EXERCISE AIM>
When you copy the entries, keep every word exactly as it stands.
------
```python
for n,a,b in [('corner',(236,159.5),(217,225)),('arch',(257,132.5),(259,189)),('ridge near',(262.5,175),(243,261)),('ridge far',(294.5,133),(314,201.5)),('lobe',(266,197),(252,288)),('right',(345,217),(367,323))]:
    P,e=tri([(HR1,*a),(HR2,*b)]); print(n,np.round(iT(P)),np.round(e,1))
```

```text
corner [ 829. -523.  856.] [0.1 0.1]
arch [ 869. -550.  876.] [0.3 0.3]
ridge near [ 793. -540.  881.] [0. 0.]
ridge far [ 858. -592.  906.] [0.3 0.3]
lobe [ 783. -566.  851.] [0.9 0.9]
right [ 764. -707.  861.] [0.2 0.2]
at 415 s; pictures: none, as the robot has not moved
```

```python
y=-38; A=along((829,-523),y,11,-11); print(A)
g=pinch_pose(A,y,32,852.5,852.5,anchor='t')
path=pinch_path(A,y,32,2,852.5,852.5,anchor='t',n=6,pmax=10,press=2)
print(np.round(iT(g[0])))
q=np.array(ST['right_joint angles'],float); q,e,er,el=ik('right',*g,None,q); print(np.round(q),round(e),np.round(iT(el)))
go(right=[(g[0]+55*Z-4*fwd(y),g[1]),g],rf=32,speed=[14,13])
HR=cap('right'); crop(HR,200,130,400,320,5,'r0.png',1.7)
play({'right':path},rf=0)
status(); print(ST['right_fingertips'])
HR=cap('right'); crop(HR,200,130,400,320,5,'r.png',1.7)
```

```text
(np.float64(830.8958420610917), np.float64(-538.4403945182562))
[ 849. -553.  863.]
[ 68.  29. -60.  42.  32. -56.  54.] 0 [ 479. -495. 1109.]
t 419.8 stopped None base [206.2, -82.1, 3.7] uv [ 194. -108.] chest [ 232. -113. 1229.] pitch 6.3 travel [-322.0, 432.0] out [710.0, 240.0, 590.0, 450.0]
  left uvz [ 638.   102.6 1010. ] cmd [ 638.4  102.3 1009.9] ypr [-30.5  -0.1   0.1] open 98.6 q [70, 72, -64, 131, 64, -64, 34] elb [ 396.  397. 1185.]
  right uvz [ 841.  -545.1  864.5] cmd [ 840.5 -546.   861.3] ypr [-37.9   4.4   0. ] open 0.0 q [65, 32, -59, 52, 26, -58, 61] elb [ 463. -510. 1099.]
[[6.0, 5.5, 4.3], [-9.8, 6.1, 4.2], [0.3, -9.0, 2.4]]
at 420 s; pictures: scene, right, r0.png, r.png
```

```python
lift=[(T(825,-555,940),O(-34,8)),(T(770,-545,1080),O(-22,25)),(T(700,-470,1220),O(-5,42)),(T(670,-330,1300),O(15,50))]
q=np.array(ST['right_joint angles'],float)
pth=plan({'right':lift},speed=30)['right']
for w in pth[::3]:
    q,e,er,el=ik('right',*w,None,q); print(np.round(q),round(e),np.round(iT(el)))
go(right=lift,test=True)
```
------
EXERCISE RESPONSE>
```python
for n,a,b in [('corner',(236,159.5),(217,225)),('arch',(257,132.5),(259,189)),('ridge near',(262.5,175),(243,261)),('ridge far',(294.5,133),(314,201.5)),('lobe',(266,197),(252,288)),('right',(345,217),(367,323))]:
    P,e=tri([(HR1,*a),(HR2,*b)]); print(n,np.round(iT(P)),np.round(e,1))
```

```text
corner [ 829. -523.  856.] [0.1 0.1]
arch [ 869. -550.  876.] [0.3 0.3]
ridge near [ 793. -540.  881.] [0. 0.]
ridge far [ 858. -592.  906.] [0.3 0.3]
lobe [ 783. -566.  851.] [0.9 0.9]
right [ 764. -707.  861.] [0.2 0.2]
at 415 s; pictures: none, as the robot has not moved
```

```python
y=-38; A=along((829,-523),y,11,-11); print(A)
g=pinch_pose(A,y,32,852.5,852.5,anchor='t')
path=pinch_path(A,y,32,2,852.5,852.5,anchor='t',n=6,pmax=10,press=2)
print(np.round(iT(g[0])))
q=np.array(ST['right_joint angles'],float); q,e,er,el=ik('right',*g,None,q); print(np.round(q),round(e),np.round(iT(el)))
go(right=[(g[0]+55*Z-4*fwd(y),g[1]),g],rf=32,speed=[14,13])
HR=cap('right'); crop(HR,200,130,400,320,5,'r0.png',1.7)
play({'right':path},rf=0)
status(); print(ST['right_fingertips'])
HR=cap('right'); crop(HR,200,130,400,320,5,'r.png',1.7)
```

```text
(np.float64(830.8958420610917), np.float64(-538.4403945182562))
[ 849. -553.  863.]
[ 68.  29. -60.  42.  32. -56.  54.] 0 [ 479. -495. 1109.]
t 419.8 stopped None base [206.2, -82.1, 3.7] uv [ 194. -108.] chest [ 232. -113. 1229.] pitch 6.3 travel [-322.0, 432.0] out [710.0, 240.0, 590.0, 450.0]
  left uvz [ 638.   102.6 1010. ] cmd [ 638.4  102.3 1009.9] ypr [-30.5  -0.1   0.1] open 98.6 q [70, 72, -64, 131, 64, -64, 34] elb [ 396.  397. 1185.]
  right uvz [ 841.  -545.1  864.5] cmd [ 840.5 -546.   861.3] ypr [-37.9   4.4   0. ] open 0.0 q [65, 32, -59, 52, 26, -58, 61] elb [ 463. -510. 1099.]
[[6.0, 5.5, 4.3], [-9.8, 6.1, 4.2], [0.3, -9.0, 2.4]]
at 420 s; pictures: scene, right, r0.png, r.png
```

```python
lift=[(T(825,-555,940),O(-34,8)),(T(770,-545,1080),O(-22,25)),(T(700,-470,1220),O(-5,42)),(T(670,-330,1300),O(15,50))]
q=np.array(ST['right_joint angles'],float)
pth=plan({'right':lift},speed=30)['right']
for w in pth[::3]:
    q,e,er,el=ik('right',*w,None,q); print(np.round(q),round(e),np.round(iT(el)))
go(right=lift,test=True)
```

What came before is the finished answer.